Assists the BOM in the completion of end of month pre-close and close processes to ensure timely and accurate billing of all accounts.

Ensures all mandatory training is completed on time.

Performs other duties as necessary for the successful operation of the healthcare center.

MEDICAID / THIRD-PARTY:

Takes lead on follow-up and collection of Medicaid and Third-Party payer sources.

Identifies and works to resolve billing issues with Medicaid & Third-Party accounts.

Monitors Medicaid & Third-Party aging reports and conducts follow-up on unpaid and underpaid claims; takes appropriate action to correct and re-bill if necessary for re-imbursement.

Monitors payer websites for claim status, patient pay reports, and patient eligibility.

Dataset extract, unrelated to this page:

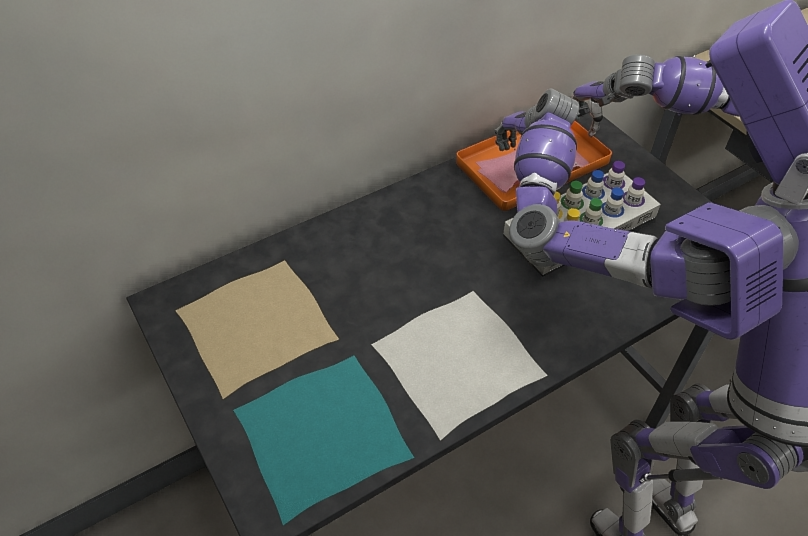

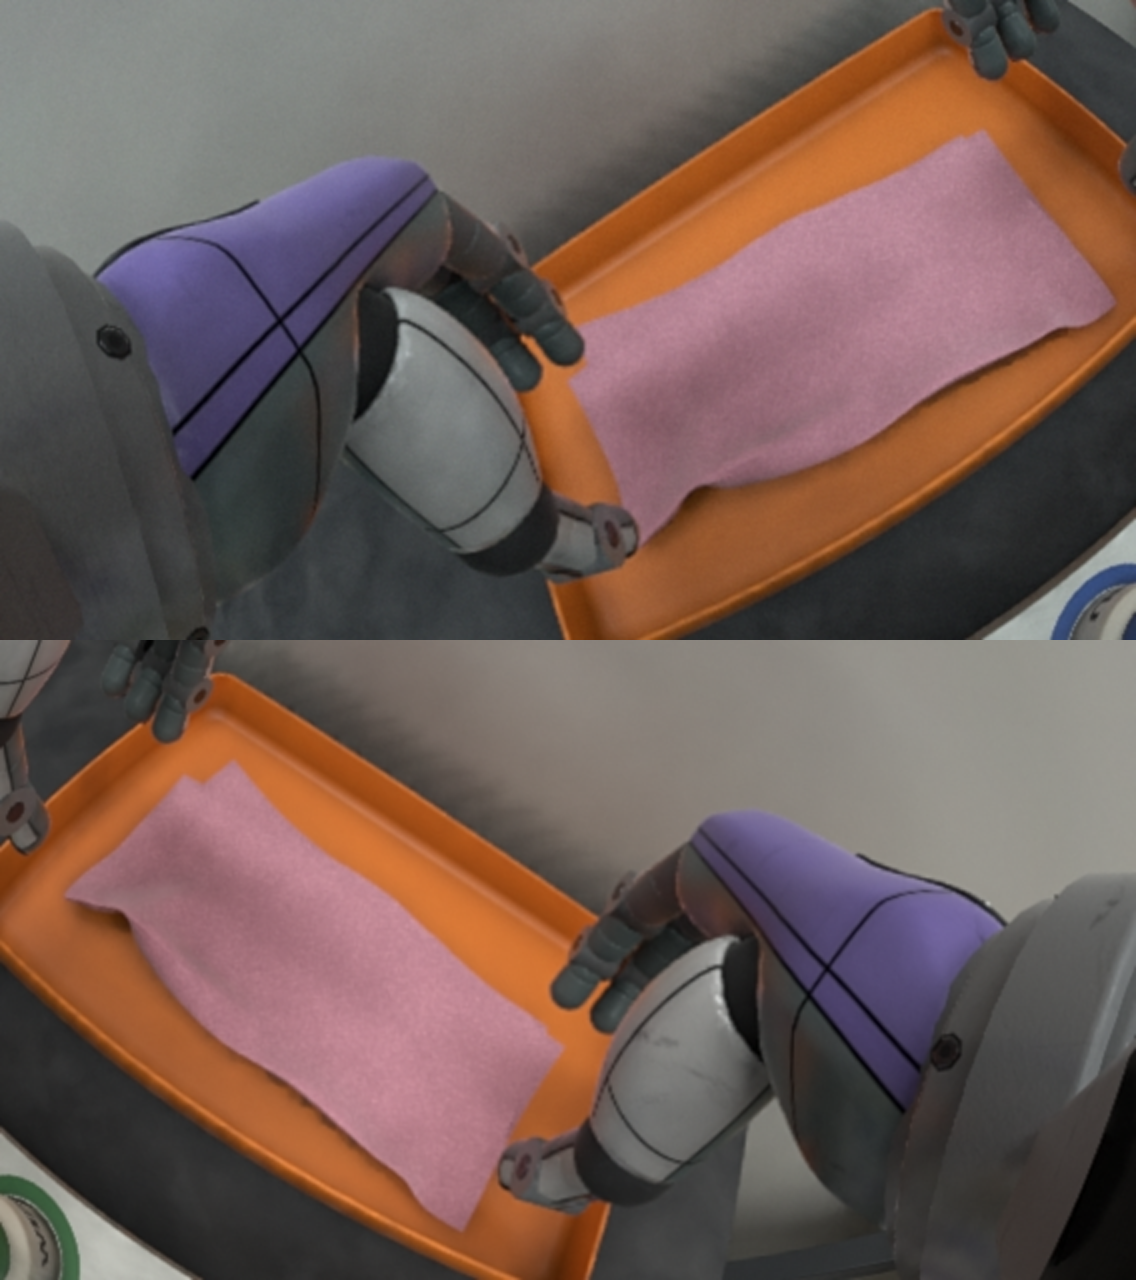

Establishes and maintains positive, professional relationships with the local Medicaid Eligibility Offices at the Department of Social Services.

Accurately and completely documents status updates in Point Click Care (PCC) on all accounts regularly.

Submits and tracks required forms for Medicaid payer sources including admission, level of care change, and discharge notifications in a timely manner.

Completes and submits requests for patient pay adjustments in a timely manner.

Ensure that Medicaid applications and renewals are completed and followed-up on appropriately.

PREREQUISITES, SKILLS, & ABILITIES:

Account analysis and auditing experience.

Experience in long-term care and/or medical office background preferred.

Verbal and written communication skills.

Computer skills with accounting software knowledge.

Knowledge of basic office machines.

Excellent organizational skills with attention to detail.

Able to handle multiple priorities.

Able to work without direct supervision.

Able to work as a team leader.

High level of professionalism in appearance and demeanor.